Choking hazard analysis was also performed — no external parts are small enough to be swallowed, and buttons are pressure-fitted with no risk of detachment under normal use.
Bill of Materials
The full prototype came in at $221.96 for a two-controller demo unit. Key line items:
| Component | Qty | Cost |
|---|---|---|
| Raspberry Pi Pico (RP2040) | 5 | $20.00 |
| nRF24L01 2.4GHz Transceivers | 1 | $14.99 |
| 60-LED WS2812B Ring | 1 | $15.99 |
| 35-LED WS2812B Rings | 4 | $43.96 |
| 7-LED WS2812B Dot | 1 | $15.99 |
| Haptic Motors | 1 | $12.99 |
| Pimoroni PIM557 LiPo Shim | 4 | $34.80 |
| 1400mAh 3.7V LiPo Batteries | 4 | $43.96 |
| Pogo Pins | 1 | $10.99 |
| 5V 2A Barrel Jack PSU | 1 | $8.29 |
At market, comparable 4-player electronic games with automatic scorekeeping range up to $400. Our target retail price was $150 — aggressive, but feasible with PCB consolidation and injection molding at scale.
Path to Production
The prototype-to-product gap is real, and we spent time thinking about it:
PCB consolidation is the first priority. Every controller currently uses a separate dev board for the Pico, charging shim, and LED driver — all of which could live on a single custom PCB. This collapses BOM cost, simplifies assembly, and shrinks the form factor.
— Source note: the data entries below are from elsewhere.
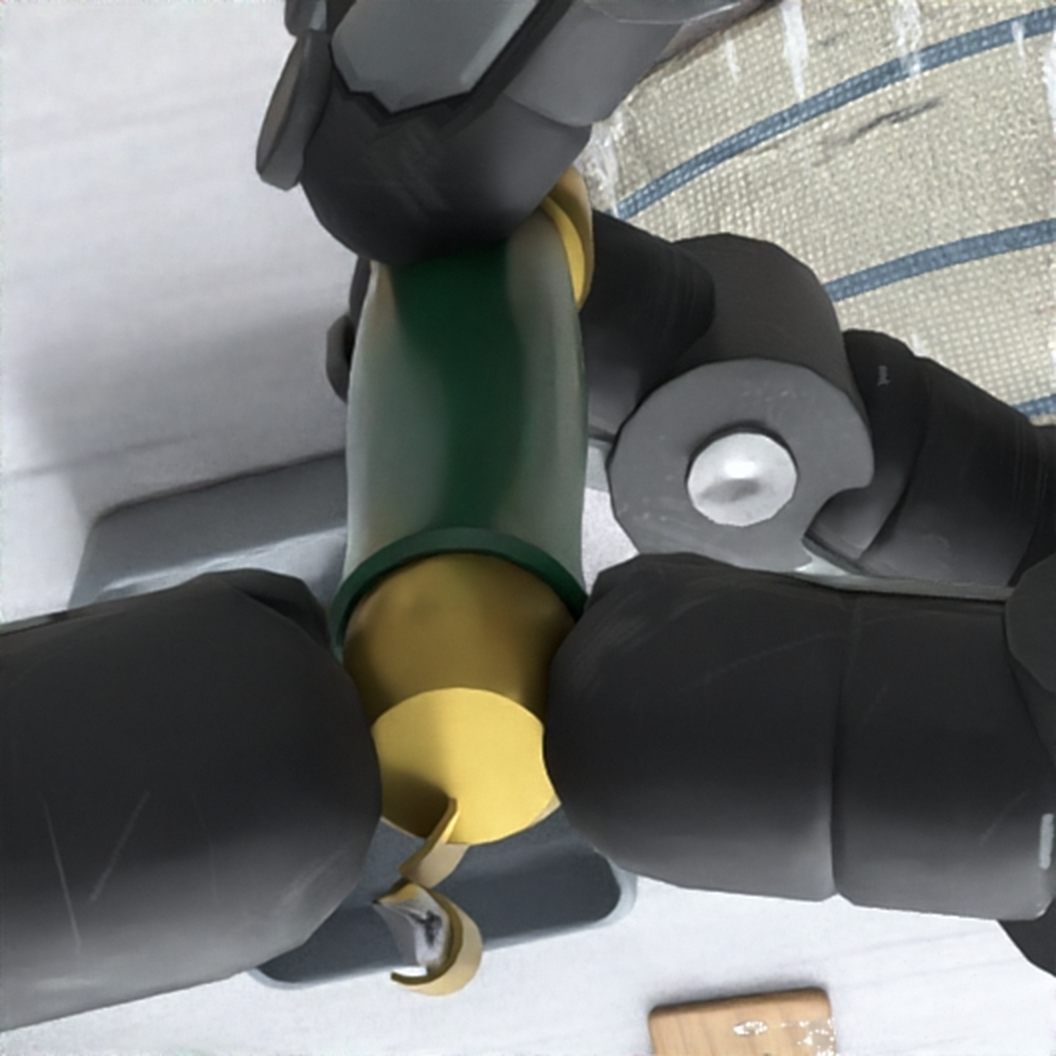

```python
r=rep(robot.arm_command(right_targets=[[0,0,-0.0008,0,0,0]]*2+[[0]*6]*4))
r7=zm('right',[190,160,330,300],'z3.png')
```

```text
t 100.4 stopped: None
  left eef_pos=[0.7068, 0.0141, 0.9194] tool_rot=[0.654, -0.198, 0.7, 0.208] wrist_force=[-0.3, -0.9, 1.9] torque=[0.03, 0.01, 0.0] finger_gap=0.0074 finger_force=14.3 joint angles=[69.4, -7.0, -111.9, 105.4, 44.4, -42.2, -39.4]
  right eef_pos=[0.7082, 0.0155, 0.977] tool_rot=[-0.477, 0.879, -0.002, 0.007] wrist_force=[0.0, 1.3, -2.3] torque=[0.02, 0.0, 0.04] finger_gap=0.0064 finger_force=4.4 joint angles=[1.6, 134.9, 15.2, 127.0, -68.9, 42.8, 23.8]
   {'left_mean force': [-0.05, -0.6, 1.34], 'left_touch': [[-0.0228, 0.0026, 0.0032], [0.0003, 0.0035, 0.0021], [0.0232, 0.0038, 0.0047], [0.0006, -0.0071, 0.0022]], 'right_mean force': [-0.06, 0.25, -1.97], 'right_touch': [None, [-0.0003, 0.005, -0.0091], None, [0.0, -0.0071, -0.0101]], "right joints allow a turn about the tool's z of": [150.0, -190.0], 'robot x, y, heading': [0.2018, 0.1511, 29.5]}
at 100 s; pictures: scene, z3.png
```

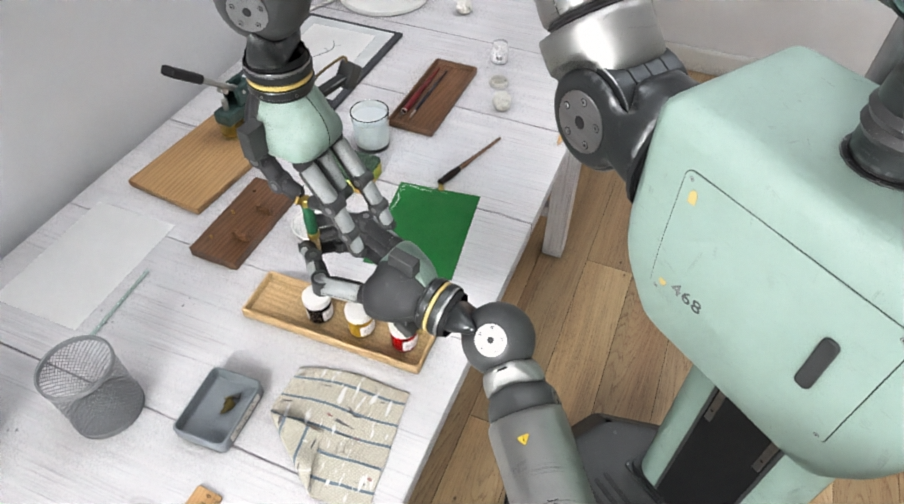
Enclosure manufacturing needs to move off FDM printing. At current print times (4.5 hours per controller, 22 hours for the base station), producing 100 units would require ~4,000 print hours and 300 active man-hours — roughly 170 calendar days assuming no failures. Even with a four-printer fleet (~$10K investment), that's 40 days at 100% uptime. The realistic near-term path is resin injection molding or polyurethane casting, which offers faster turnaround with simpler tooling than full injection molding, bridging the gap until volume justifies the mold investment.
What I Learned
Beyond the technical skills — embedded C++, SPI/UART protocols, state machine design, power budgeting, DFM considerations — the biggest takeaway was about engineering judgment under pressure. The wireless pivot was the defining moment of this project. We had to assess a failing subsystem honestly, weigh the sunk cost against the remaining timeline, and make a call that preserved the most project value. That's not something you learn from a textbook.
The toolchain issues also reinforced something I'll carry forward: validate your development environment before you commit to it. The RP2040 + PlatformIO + nRF24 combination had undocumented compatibility issues that cost us weeks. A day of toolchain validation at the start would have saved us significant pain.
Reactionary! was built by Dan Abidov, Teagan Schmitt, Joe Kneebone, and Ian Steffes as a senior capstone project at Kettering University (CE-490 / ENGR-490).